Observing $p=10^{-10}$ is just not the same as observing $p=0.04$, even though both might be called "significant" by standard conventions of your field ($\alpha=0.05$). Tiny $p$-value means stronger evidence against the null (for those who like Fisher's framework of hypothesis testing); it means that the confidence interval around the effect size will exclude the null value with a larger margin (for those who prefer CIs to $p$-values); it means that the posterior probability of the null will be smaller (for Bayesians with some prior); this is all equivalent and simply means that the findings are more convincing. See Are smaller p-values more convincing? for more discussion.
The term "highly significant" is not precise and does not need to be. It is a subjective expert judgment, similar to observing a surprisingly large effect size and calling it "huge" (or perhaps simply "very large"). There is nothing wrong with using qualitative, subjective descriptions of your data, even in the scientific writing; provided of course, that the objective quantitative analysis is presented as well.

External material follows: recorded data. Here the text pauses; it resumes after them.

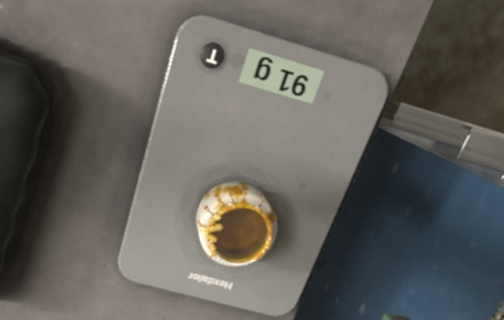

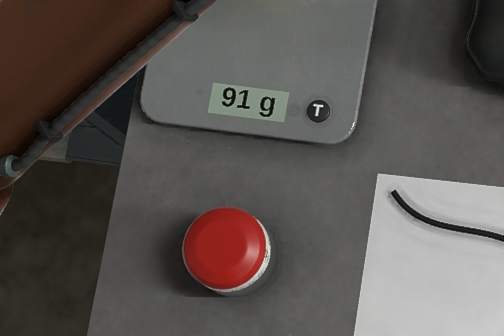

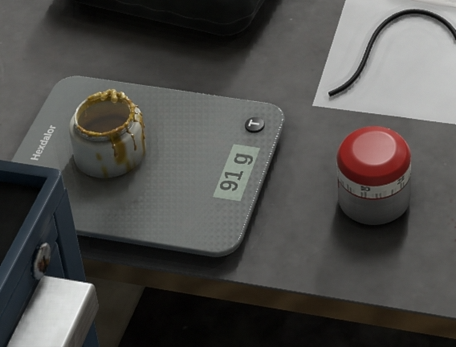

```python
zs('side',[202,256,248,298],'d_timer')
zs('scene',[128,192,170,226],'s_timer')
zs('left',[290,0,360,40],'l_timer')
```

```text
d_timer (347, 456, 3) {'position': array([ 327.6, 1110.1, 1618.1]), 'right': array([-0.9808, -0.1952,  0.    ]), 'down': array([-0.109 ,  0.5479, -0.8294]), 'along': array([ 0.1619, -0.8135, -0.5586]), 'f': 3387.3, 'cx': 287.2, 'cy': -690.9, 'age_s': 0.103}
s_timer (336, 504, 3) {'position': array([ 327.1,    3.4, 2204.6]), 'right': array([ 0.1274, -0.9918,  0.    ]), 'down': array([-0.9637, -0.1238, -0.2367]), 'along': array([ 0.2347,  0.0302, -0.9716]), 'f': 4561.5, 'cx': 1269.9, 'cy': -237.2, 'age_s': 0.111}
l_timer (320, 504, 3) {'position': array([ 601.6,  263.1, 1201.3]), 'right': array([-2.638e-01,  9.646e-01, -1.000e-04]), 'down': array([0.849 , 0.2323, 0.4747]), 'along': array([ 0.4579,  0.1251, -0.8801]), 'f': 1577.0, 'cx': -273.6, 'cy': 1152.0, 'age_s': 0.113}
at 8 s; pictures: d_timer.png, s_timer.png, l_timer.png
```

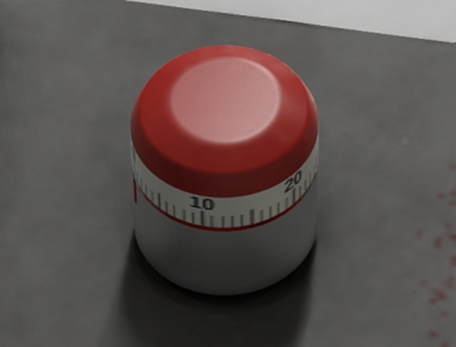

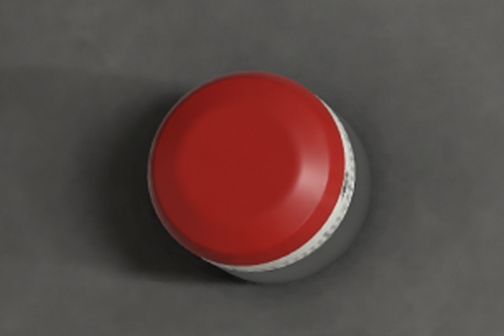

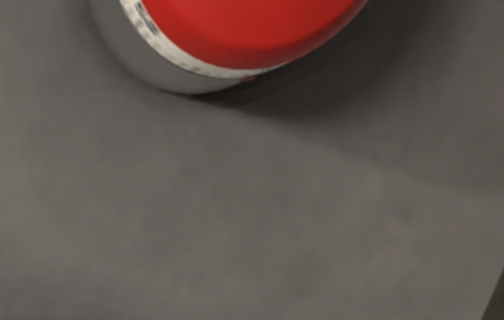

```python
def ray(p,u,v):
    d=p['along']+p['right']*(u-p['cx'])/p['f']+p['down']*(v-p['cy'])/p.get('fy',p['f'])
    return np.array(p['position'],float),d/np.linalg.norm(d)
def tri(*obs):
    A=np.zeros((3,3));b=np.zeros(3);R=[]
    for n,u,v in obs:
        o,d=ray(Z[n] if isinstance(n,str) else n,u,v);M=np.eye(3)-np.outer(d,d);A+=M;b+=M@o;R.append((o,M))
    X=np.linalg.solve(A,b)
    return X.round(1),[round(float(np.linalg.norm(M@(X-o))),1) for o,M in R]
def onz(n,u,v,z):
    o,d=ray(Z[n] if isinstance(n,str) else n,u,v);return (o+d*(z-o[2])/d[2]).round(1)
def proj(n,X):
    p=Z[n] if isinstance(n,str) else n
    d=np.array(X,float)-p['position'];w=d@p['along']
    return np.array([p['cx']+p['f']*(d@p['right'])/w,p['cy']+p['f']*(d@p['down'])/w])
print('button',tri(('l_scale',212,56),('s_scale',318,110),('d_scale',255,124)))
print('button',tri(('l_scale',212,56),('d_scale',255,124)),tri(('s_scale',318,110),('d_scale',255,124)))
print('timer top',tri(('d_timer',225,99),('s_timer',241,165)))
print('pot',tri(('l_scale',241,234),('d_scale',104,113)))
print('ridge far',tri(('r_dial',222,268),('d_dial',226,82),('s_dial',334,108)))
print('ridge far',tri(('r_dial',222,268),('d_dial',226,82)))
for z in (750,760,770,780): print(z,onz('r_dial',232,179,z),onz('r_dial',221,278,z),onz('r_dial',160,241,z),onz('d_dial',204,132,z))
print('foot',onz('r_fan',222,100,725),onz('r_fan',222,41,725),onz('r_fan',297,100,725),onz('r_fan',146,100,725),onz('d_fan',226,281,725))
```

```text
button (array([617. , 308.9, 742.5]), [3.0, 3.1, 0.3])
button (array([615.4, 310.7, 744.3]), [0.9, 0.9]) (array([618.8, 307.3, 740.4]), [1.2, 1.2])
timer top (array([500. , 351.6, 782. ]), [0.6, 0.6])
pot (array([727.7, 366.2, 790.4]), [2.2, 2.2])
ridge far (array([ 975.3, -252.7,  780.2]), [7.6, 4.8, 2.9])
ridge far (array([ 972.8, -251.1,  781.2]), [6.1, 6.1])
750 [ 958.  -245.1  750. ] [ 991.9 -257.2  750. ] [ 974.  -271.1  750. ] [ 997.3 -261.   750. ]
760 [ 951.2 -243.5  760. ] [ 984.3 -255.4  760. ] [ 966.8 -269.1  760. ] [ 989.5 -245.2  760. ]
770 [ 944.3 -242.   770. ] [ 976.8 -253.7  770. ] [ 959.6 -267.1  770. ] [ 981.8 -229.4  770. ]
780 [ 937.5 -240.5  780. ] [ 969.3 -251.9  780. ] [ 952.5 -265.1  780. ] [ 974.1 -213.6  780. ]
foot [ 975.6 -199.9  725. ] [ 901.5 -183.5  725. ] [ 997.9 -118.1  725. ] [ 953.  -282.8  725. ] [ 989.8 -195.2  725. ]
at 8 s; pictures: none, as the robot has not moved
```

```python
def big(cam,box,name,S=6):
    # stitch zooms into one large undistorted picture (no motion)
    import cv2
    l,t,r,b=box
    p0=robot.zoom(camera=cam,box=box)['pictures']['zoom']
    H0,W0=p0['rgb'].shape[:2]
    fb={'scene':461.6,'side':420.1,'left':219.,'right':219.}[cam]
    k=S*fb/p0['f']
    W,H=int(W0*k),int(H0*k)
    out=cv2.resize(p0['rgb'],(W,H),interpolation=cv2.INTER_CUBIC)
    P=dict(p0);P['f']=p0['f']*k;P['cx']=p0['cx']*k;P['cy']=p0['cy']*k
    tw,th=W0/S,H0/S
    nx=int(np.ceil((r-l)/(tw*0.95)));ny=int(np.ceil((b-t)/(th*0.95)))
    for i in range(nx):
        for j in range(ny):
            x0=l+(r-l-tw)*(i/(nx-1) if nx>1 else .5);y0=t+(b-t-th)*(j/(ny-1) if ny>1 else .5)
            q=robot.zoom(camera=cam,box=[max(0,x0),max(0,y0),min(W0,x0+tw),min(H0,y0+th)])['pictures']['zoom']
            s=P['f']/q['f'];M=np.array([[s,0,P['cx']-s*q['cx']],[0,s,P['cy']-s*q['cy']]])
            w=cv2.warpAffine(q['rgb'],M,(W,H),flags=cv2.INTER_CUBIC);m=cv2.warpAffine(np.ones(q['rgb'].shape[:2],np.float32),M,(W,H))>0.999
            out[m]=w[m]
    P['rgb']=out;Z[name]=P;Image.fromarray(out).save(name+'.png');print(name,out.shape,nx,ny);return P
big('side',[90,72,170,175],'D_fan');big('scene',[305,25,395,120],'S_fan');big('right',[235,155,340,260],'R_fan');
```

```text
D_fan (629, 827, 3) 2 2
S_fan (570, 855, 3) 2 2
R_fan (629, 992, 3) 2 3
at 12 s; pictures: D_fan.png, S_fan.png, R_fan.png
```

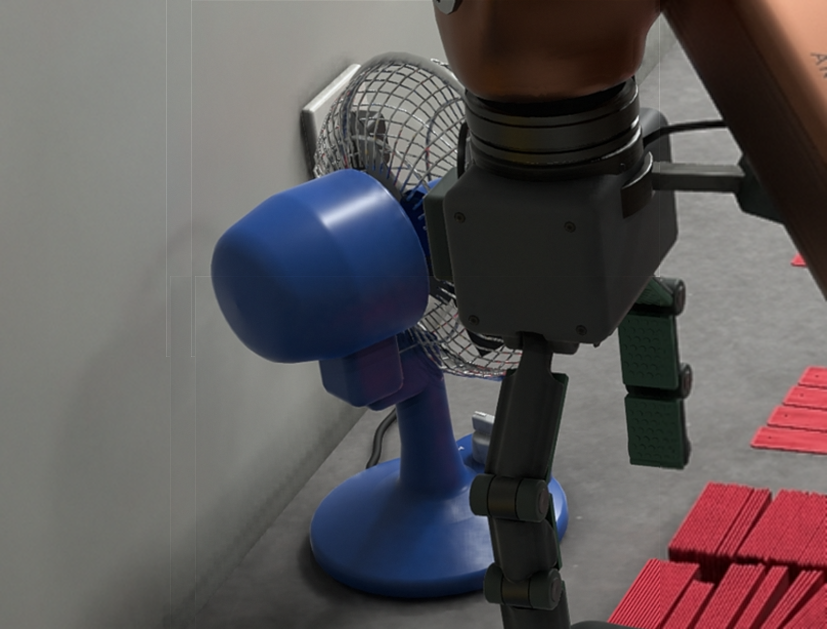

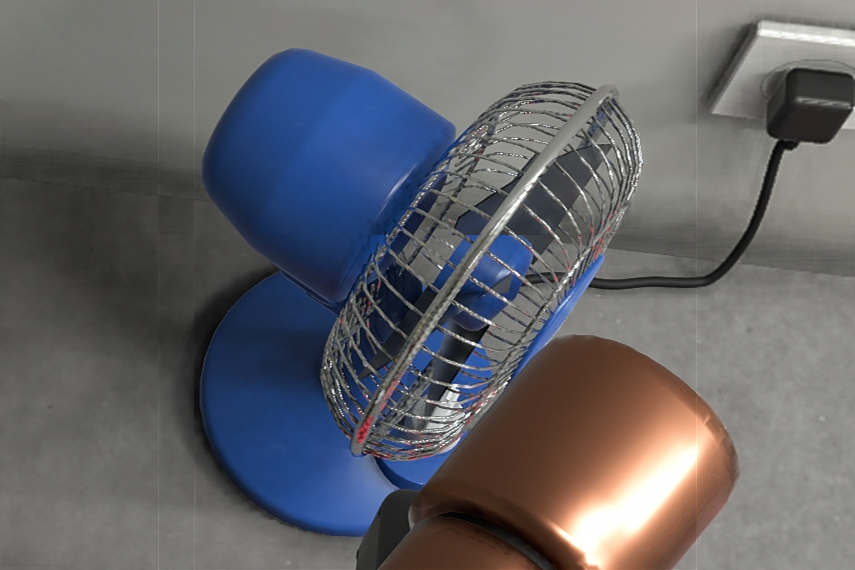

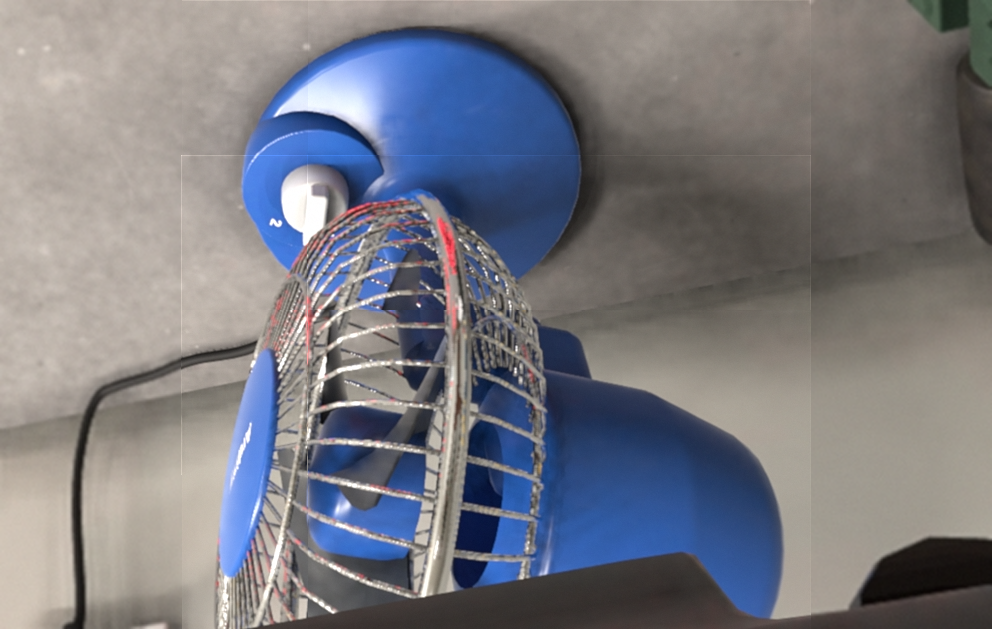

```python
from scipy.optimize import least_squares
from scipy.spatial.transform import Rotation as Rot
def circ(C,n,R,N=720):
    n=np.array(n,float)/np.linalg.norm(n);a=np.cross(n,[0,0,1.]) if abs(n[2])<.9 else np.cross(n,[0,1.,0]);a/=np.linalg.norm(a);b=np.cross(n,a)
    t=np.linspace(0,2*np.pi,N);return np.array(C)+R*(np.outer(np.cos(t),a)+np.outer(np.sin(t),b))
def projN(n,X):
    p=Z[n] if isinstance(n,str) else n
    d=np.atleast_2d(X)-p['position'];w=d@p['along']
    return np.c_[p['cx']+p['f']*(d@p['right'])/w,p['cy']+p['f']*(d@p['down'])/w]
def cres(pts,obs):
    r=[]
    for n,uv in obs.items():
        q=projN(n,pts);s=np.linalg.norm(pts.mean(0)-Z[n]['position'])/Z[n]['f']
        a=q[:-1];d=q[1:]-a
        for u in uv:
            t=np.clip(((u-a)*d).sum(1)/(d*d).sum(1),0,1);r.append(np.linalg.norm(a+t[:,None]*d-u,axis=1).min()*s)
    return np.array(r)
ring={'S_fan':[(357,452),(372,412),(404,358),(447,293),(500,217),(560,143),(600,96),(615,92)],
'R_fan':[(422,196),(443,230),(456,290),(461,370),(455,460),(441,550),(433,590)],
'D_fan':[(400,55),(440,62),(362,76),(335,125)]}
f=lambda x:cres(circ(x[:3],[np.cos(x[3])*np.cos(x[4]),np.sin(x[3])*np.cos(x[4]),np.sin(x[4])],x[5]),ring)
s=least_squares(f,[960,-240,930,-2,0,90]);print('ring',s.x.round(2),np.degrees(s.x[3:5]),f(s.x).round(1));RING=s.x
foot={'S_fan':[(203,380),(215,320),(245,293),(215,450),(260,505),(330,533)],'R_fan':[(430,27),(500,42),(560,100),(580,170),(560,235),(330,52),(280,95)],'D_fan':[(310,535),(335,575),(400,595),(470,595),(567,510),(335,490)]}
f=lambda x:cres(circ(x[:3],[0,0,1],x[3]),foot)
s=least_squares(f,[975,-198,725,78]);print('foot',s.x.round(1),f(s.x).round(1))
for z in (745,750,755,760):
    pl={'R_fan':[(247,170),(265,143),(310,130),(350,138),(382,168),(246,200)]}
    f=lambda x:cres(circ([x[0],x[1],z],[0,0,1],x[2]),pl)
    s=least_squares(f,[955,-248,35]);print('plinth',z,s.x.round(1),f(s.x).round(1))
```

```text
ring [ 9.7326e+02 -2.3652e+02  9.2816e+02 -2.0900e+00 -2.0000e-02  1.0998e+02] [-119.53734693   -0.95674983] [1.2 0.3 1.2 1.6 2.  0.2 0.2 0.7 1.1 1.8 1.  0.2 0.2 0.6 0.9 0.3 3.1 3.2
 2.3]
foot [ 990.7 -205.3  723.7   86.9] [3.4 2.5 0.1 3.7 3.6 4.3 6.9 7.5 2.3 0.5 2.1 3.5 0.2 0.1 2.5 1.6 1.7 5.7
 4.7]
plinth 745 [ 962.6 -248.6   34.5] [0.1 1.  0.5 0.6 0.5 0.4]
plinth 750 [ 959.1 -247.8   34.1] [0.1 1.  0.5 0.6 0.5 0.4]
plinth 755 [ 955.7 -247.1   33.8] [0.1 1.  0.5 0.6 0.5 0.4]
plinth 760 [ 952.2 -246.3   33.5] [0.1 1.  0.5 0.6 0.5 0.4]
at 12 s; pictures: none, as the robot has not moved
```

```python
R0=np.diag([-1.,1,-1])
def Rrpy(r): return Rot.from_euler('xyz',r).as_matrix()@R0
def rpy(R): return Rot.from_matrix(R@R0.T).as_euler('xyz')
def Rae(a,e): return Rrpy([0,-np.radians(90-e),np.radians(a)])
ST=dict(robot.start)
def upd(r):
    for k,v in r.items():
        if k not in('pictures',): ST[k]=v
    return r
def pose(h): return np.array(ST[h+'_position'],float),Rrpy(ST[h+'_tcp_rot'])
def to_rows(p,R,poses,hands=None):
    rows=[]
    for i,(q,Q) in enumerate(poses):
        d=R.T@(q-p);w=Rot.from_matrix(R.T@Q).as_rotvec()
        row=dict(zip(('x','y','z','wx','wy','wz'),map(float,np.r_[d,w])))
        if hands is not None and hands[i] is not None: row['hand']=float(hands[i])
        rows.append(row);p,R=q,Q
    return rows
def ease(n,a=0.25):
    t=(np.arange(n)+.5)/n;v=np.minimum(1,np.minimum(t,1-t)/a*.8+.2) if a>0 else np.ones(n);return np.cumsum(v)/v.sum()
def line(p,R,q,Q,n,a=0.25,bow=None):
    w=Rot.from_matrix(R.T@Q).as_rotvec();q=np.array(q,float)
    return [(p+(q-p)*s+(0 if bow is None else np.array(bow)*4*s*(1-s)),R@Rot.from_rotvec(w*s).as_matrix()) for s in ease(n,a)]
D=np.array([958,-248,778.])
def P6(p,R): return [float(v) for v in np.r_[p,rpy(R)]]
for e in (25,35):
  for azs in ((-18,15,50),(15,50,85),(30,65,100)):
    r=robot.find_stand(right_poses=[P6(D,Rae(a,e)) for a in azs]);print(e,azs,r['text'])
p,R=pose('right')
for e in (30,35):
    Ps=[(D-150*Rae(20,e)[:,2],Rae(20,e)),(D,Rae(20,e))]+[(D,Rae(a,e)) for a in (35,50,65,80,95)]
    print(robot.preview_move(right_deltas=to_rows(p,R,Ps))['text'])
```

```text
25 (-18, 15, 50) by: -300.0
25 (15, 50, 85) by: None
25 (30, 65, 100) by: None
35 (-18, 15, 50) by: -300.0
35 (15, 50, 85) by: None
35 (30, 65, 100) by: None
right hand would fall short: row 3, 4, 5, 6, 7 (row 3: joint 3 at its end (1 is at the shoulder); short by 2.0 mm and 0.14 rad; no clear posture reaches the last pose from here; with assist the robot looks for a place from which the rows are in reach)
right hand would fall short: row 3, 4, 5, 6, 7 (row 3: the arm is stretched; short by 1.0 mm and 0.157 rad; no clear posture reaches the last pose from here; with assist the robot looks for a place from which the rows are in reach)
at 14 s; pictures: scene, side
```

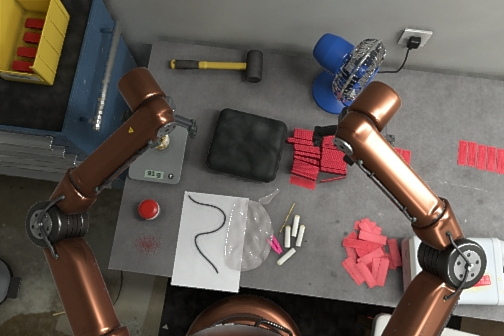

See also some excellent comments above, +1 to @whuber, @Glen_b, and @COOLSerdash.
A test is a tool for a black-white decision, i.e. it tries to answer a yes/no question like 'is there a true treatment effect?'. Often, especially if the data set is large, such question is quite a waste of resources. Why asking a binary question if it is possible to get an answer to a quantitative question like 'how large is the true treatment effect?' that implicitly answers also the yes/no question? So instead of answering an uninformative yes/no question with high certainty, we often recommend the use of confidence intervals that contains much more information.
This is a common question.
A similar question may be "Why is p<=0.05 considered significant?" (http://www.jerrydallal.com/LHSP/p05.htm)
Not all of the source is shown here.